What you don't get is the why behind the question "why is this value x and not y". And for the most part, no one knows.

> If they're not available, or available but under restrictions (usage or otherwise), then it's not open source.

Let's take another (famous) example. Quake is famous for having a hardcoded value somewhere in the source code, that speeds up some geometry computations. Now, you can change that value, but things will be messed up in the engine. Collisions will happen weirdly, things will look bad. Now, is quake any less of "open source" if you or I don't understand why the original coder chose that value? Of course not! Well, now just multiply that with 1B hardcoded values. It's the exact same thing. You could change any of the values, but the game would look wonky as you do so. But, at the end of the day, it would not be any less open source.

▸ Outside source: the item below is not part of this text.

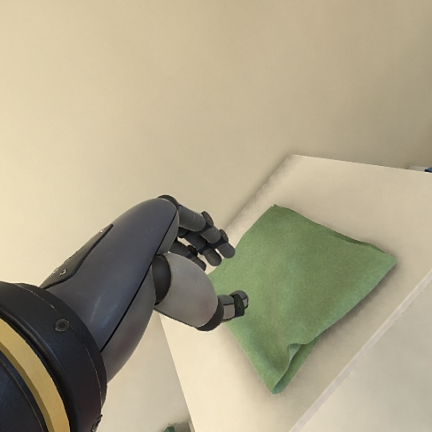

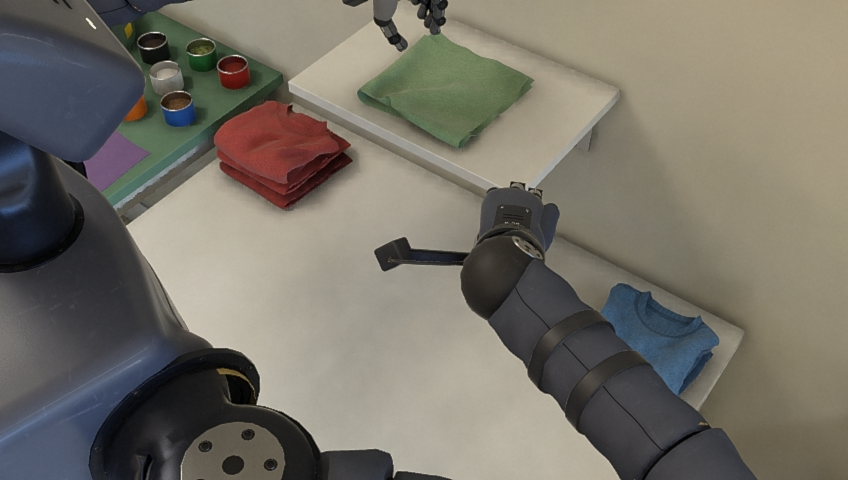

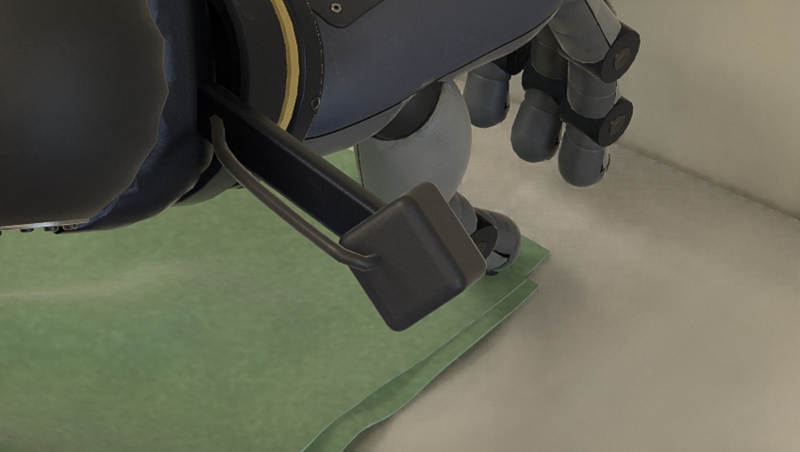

I guess what I'm trying to say is that weights are not binary blobs. Weights are not an obfuscation attempt. Weights are distributed exactly how they are intended to be used, and how they are being used by the creators as well. You can change the architecture of a model (see above for details). You can add layers, you can remove layers. You can perform "abliterations", or you can do fine-tuning. Everything is exactly done as the "creators" intended. The only thing you don't have is "how they got those exact same numbers". But you don't need that. And it's funny that somehow for LLMs that's a bridge too far. It never used to be for any other project.